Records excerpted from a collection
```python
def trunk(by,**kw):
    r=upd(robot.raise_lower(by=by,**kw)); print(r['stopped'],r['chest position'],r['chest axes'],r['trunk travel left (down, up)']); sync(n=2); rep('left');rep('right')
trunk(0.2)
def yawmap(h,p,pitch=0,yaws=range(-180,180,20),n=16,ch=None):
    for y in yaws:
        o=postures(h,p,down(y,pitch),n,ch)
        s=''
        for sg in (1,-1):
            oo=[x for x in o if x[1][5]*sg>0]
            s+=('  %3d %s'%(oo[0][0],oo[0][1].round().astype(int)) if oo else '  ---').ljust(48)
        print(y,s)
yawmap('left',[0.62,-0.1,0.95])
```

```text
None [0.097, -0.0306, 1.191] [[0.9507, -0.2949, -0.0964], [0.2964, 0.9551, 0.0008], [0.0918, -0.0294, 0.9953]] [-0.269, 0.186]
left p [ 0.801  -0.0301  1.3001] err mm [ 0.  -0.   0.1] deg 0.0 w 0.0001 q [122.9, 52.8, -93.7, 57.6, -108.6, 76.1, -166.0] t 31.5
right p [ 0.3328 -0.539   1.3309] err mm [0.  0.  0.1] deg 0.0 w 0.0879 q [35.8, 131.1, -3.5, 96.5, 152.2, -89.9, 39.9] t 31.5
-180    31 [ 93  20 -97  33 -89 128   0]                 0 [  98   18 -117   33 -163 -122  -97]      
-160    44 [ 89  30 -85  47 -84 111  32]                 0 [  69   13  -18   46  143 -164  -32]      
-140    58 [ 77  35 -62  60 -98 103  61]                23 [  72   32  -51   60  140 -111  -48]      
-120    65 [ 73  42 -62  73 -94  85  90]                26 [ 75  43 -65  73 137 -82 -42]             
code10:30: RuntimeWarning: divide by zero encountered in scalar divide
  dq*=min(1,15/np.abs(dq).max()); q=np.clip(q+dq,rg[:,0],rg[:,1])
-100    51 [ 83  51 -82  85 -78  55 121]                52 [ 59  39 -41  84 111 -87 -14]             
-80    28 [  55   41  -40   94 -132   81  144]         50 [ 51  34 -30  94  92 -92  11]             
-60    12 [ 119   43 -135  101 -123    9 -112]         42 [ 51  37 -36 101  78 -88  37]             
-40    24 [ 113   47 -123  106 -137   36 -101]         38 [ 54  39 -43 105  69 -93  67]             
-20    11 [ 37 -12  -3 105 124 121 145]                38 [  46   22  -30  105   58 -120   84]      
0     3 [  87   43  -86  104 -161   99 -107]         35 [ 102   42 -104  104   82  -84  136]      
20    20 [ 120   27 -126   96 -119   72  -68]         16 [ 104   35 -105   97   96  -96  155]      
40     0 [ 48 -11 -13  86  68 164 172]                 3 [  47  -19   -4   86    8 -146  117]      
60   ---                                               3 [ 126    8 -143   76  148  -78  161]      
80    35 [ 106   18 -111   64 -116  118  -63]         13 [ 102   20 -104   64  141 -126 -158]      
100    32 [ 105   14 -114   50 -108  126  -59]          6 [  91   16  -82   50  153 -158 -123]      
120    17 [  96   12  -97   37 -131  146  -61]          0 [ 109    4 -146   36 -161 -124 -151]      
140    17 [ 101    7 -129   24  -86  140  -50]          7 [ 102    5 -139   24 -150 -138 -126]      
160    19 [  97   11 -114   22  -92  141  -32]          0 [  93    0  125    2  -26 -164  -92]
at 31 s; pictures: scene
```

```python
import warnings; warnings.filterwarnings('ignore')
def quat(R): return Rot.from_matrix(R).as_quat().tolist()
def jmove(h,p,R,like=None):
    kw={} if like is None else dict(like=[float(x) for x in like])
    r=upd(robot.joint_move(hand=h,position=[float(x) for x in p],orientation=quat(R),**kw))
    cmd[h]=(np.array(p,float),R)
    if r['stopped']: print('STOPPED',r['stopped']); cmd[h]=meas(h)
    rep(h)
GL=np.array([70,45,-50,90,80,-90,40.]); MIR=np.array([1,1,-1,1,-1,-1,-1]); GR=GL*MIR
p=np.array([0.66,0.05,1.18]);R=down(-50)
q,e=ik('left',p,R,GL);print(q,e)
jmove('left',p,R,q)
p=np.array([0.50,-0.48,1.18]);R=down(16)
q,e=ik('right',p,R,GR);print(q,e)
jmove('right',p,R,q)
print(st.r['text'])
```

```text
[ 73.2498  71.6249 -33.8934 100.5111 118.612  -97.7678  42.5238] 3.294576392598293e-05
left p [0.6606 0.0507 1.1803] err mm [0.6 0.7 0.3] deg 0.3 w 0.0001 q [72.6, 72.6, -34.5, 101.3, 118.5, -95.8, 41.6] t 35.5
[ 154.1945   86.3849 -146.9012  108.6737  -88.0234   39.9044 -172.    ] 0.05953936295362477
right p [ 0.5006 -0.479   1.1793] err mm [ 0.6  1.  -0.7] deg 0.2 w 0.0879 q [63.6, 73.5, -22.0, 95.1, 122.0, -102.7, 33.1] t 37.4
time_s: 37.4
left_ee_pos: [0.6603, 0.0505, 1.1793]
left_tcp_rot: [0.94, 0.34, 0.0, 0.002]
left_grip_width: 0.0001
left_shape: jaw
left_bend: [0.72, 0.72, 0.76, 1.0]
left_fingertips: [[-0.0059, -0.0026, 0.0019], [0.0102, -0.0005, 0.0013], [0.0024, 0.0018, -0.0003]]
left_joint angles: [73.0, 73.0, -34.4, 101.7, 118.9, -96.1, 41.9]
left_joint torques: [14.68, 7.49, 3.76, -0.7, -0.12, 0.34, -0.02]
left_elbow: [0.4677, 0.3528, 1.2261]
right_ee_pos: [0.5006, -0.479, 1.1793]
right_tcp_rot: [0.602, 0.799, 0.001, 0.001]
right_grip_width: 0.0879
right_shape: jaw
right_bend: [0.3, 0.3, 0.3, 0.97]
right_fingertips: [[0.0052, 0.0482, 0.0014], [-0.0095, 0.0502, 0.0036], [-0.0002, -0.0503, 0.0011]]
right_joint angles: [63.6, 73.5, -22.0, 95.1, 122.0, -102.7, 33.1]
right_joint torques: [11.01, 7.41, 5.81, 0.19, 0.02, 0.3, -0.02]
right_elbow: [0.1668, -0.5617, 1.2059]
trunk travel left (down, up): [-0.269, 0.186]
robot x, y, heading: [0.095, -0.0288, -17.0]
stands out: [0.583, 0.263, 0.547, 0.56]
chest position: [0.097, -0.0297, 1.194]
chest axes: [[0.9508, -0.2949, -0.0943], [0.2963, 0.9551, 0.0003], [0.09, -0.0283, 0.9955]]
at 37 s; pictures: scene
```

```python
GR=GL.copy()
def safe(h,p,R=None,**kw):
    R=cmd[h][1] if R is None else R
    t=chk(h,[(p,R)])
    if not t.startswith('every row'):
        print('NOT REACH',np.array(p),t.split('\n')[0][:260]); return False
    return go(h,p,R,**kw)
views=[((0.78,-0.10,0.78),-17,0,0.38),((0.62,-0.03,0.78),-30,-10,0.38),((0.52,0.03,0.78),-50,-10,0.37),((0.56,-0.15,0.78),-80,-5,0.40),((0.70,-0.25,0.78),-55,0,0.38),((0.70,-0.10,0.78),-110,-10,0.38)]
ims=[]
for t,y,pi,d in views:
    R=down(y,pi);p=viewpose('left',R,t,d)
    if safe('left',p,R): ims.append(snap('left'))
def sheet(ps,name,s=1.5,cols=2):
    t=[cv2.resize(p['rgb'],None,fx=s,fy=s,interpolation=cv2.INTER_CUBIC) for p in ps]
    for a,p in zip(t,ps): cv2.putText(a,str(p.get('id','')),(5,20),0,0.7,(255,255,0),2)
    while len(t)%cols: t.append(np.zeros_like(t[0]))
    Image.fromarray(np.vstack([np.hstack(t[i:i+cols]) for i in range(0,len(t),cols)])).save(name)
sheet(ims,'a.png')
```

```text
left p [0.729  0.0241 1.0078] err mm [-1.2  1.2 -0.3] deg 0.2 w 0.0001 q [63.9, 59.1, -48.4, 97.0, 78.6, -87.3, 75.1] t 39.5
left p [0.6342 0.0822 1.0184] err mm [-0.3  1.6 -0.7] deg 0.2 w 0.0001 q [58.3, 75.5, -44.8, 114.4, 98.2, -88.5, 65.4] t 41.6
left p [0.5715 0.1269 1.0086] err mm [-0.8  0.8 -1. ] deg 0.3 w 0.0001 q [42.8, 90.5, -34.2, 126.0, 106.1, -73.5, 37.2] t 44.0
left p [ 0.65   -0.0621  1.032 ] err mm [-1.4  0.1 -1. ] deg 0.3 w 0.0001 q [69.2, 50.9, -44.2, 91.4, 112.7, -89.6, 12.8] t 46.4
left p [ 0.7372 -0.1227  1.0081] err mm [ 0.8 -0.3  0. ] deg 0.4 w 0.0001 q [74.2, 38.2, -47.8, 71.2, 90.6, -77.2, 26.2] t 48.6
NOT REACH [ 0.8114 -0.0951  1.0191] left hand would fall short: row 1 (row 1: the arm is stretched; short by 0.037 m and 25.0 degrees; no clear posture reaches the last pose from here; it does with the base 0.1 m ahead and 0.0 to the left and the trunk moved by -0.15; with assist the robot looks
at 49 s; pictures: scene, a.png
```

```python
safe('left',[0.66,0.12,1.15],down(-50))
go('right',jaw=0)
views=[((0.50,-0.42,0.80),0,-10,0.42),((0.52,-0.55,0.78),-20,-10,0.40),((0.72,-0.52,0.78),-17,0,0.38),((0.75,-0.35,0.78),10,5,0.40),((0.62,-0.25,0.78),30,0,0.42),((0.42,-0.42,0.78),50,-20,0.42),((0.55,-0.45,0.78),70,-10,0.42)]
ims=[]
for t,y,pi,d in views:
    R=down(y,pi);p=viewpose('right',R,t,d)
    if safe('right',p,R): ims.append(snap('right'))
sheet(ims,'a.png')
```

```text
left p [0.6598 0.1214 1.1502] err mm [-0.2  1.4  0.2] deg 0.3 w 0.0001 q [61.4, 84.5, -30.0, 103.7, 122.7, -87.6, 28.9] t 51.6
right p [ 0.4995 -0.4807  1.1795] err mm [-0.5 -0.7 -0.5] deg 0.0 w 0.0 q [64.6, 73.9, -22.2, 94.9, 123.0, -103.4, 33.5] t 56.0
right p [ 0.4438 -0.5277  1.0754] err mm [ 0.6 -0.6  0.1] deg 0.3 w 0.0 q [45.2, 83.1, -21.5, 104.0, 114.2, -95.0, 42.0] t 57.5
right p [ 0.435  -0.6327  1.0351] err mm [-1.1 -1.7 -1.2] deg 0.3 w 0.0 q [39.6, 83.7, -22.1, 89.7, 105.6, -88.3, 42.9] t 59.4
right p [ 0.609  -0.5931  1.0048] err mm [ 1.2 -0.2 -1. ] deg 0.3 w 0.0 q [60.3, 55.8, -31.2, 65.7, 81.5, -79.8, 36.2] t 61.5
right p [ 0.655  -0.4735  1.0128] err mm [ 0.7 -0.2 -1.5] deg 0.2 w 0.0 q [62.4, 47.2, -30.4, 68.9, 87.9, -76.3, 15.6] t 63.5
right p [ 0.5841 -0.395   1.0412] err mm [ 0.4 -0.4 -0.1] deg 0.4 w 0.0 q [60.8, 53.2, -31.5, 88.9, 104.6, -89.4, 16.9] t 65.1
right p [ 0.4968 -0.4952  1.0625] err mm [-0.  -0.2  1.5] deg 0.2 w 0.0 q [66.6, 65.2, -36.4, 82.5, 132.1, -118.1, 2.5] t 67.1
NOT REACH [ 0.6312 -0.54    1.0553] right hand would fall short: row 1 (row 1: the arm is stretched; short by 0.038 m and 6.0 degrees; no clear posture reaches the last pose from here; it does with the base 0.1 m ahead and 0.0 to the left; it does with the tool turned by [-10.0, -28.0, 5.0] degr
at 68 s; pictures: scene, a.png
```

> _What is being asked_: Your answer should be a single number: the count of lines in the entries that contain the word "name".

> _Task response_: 2